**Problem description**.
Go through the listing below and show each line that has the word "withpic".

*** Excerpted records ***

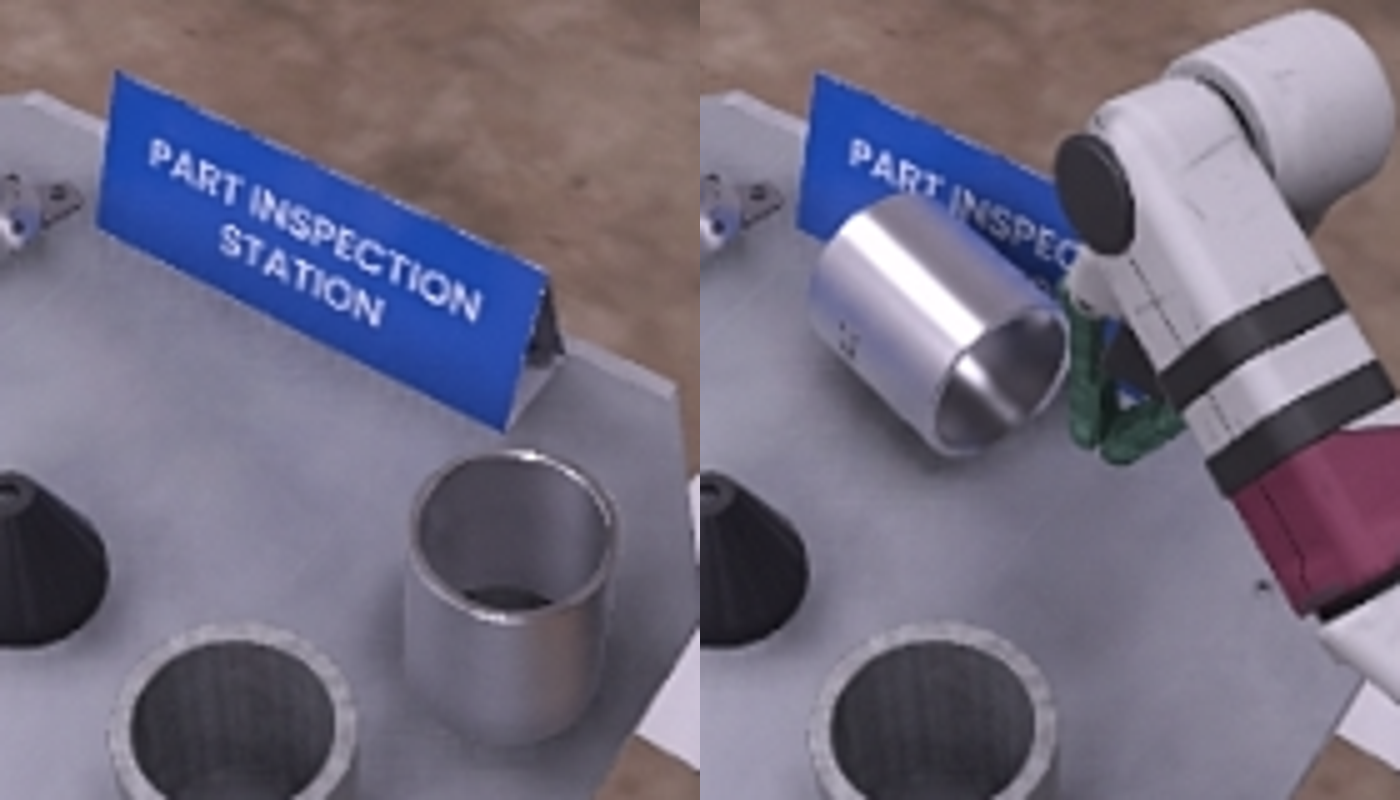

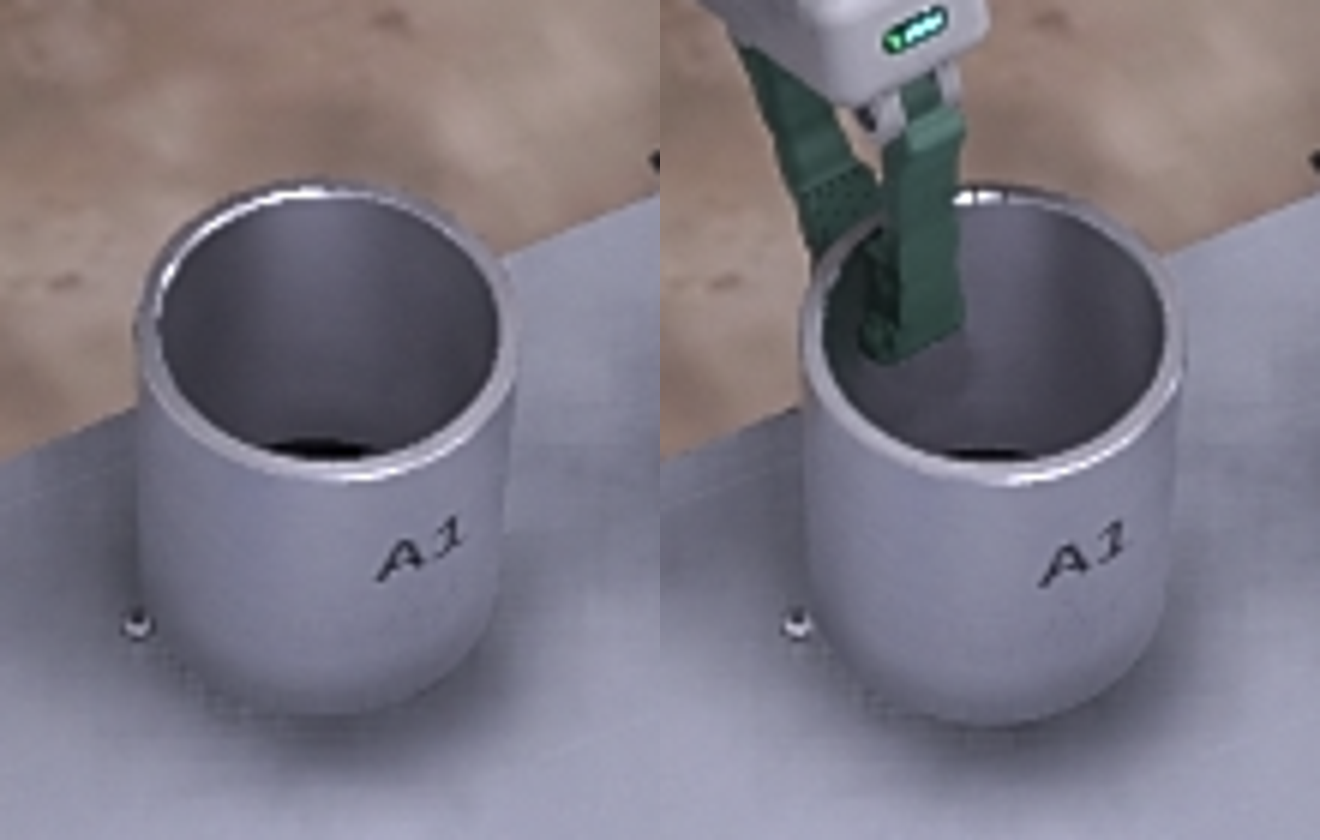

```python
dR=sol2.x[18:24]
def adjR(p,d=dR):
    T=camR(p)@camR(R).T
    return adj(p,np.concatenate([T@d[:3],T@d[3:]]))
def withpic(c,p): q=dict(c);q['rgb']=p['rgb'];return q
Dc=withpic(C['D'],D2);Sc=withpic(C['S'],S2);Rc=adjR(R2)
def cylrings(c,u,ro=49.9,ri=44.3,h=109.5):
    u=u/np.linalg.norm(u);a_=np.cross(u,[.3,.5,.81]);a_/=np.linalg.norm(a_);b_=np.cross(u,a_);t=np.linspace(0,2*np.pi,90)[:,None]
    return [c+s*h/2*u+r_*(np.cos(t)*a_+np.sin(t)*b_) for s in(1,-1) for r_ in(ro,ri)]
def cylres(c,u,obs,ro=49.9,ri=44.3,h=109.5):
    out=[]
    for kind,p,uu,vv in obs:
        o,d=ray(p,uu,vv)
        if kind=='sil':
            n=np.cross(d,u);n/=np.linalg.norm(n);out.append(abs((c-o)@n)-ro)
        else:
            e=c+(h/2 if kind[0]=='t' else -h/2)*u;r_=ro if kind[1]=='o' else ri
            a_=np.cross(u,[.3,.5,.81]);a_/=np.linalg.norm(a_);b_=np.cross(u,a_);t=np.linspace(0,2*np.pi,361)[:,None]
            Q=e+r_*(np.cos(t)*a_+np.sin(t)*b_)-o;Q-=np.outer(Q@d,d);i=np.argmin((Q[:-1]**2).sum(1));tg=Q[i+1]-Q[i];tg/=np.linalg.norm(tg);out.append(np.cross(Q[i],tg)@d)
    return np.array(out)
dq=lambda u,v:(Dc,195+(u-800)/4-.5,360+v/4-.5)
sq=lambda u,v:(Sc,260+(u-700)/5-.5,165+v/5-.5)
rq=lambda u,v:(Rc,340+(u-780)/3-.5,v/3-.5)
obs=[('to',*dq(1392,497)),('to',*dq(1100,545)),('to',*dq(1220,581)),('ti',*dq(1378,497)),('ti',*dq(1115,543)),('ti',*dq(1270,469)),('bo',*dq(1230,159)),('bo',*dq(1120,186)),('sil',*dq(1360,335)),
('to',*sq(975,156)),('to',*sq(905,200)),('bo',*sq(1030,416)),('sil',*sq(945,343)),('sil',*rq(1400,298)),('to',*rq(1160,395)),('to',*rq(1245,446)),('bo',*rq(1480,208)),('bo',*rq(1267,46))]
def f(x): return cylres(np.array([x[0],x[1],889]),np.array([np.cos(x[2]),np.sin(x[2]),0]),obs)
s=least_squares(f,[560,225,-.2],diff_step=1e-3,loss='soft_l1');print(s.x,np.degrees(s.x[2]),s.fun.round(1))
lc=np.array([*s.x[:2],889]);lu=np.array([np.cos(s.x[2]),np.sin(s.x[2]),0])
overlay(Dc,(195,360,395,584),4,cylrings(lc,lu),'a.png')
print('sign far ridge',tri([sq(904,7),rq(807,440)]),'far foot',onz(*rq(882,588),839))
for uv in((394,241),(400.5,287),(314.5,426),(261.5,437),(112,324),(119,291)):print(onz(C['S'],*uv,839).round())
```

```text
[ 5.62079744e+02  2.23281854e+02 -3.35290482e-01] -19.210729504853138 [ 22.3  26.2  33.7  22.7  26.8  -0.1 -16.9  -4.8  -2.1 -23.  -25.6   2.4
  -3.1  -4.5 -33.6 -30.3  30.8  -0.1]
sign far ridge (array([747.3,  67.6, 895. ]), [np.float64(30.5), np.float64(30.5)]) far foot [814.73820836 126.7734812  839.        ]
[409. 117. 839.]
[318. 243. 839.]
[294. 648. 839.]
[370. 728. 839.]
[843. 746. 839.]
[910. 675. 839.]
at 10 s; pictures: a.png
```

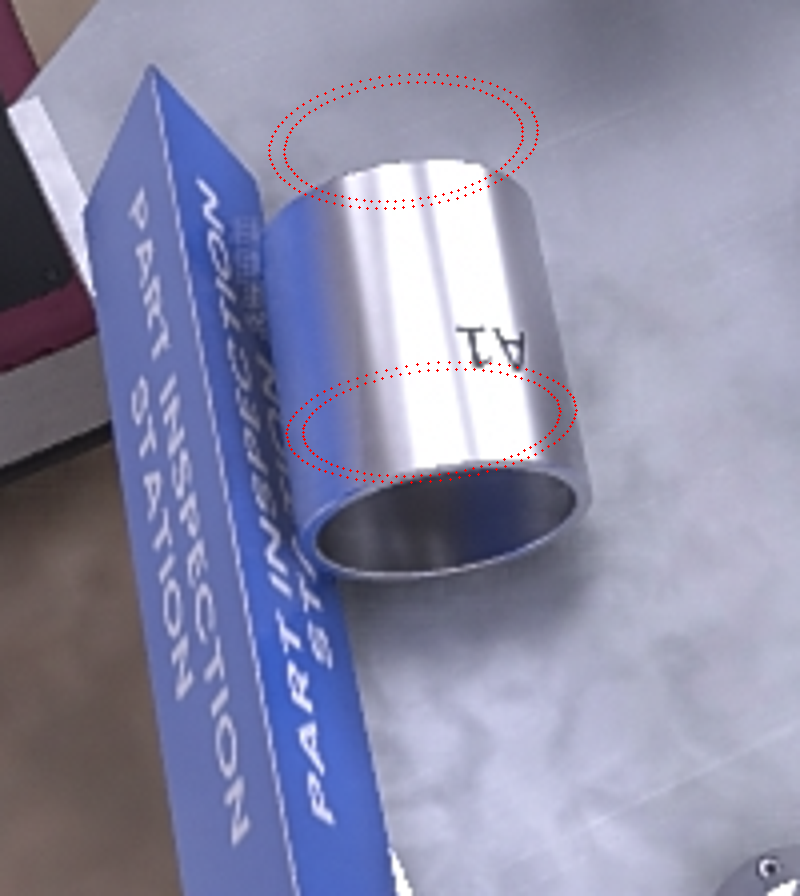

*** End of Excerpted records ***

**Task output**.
def withpic(c,p): q=dict(c);q['rgb']=p['rgb'];return q
Dc=withpic(C['D'],D2);Sc=withpic(C['S'],S2);Rc=adjR(R2)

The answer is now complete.